Multiplexing of nonlinear single photon pair generation based on thin-film lithium niobate photonics platform

Yunhong Ding

Department of Electrical and Photonics Engineering

Technical University of Denmark

Abstract: Quantum photonics is emerging as a prominent candidate for the development and implementation of quantum technologies, manifesting its capabilities in demonstrating a quantum computational advantage, and ensuring error protection. However, in order to fully harness the potential of quantum technologies beyond proof-of-principle experiments, periodic and near-deterministic single-photon sources are required. Heralded photon sources, crucial in many quantum photonics investigations, generate a pair of single photons (signal and idler) through the virtual absorption of two pump photons, utilizing nonlinear optical processes, such as spontaneous four-wave mixing (SFWM). However, their performance is constrained by the limited probability of generating a photon pair to avoid unwanted multiple-photon-pair generation. This limitation impedes the scalability, making them unsuitable for more complex architectures. To address this challenge, a technique called multiplexing of probabilistic sources was proposed. The basic idea is to use a number of photon pair sources and exploit heralding (detection of idler photon) for routing the heralded photon (signal) to a single mode output. Multiplexing can utilize various orthogonal degrees of freedom, including temporal, spatial or their combinations. Temporal multiplexing schemes, which require only a single photon detector, an actively controllable storage medium, and a photon pair source, offer a significant advantage over spatial multiplexing schemes in terms of physical resources. Previous demonstrations of temporal multiplexing in fiber-based systems have been reported with effective enhancements of the single photon generation probability. However, the scalability is limited by discrete components. In this work, we present the first temporal multiplexing scheme on-chip, based on high-speed and low-loss thin film lithium niobate (TFLN) photonics device. We have demonstrated single photon storage on-chip, and effective temporal multiplexing of single photon pairs, showing excellent scalability and potential for future near-deterministic nonlinear single photon generation.

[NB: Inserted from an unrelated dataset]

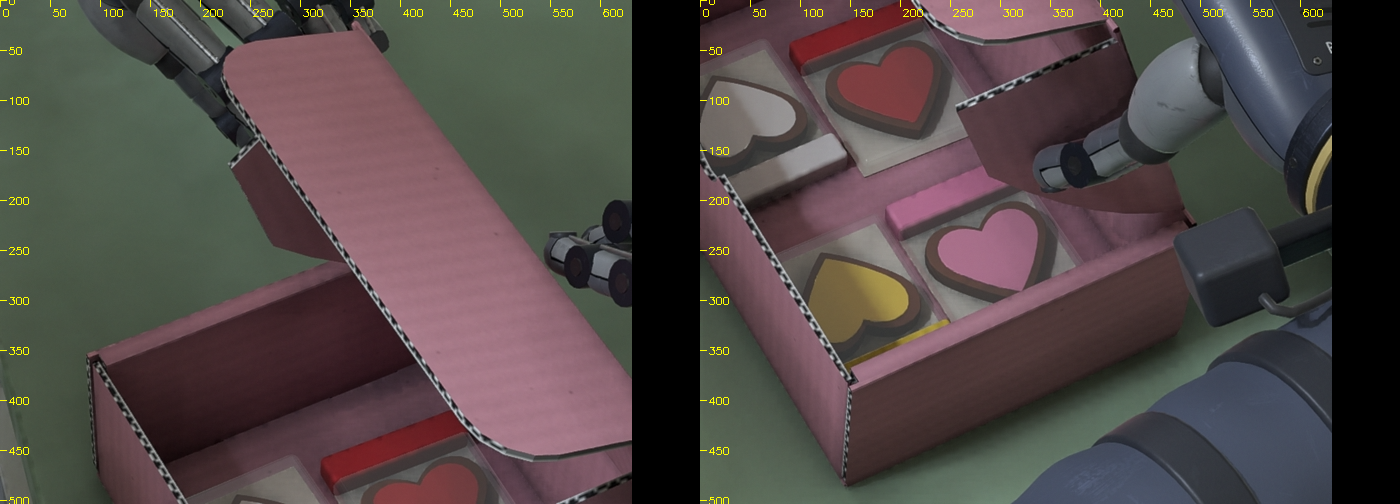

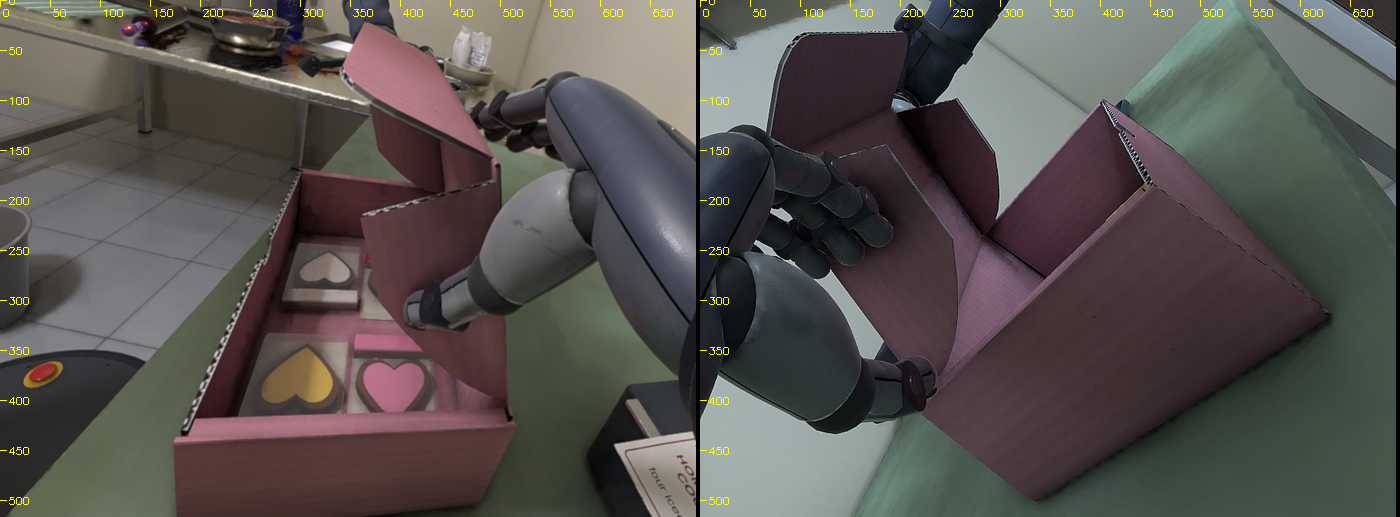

Biography: Prof. Yunhong Ding obtained his Ph.D. at the Huazhong University of Science and Technology, Wuhan, China, in 2011. Afterwards, he joined the Department of Electrical and Photonics Engineering (DTU Electro), and has been the PI or Co-PI of H.C. Ørsteds Grant, DFF FTP Grant, Sapere Aude Forskertalent, and EU QuantERA Project. Since 2017, he has been an Associate Professor/Senior Researcher at DTU Electro, and was granted the Villum Young Investigator in 2019. In 2018, Dr. Ding founded a foundry SiPhotonIC ApS which provides services of design and fabrication of photonic integrated circuits on silicon photonics platform. Dr. Ding research activities are focused on integrated quantum photonics based on silicon photonics and thin-film lithium niobate photonics platforms. Dr. Ding has published more than 80 peer reviewed papers, including Science, Nature Photonics, Nature Physics, Nature Communications, Nano Letters etc.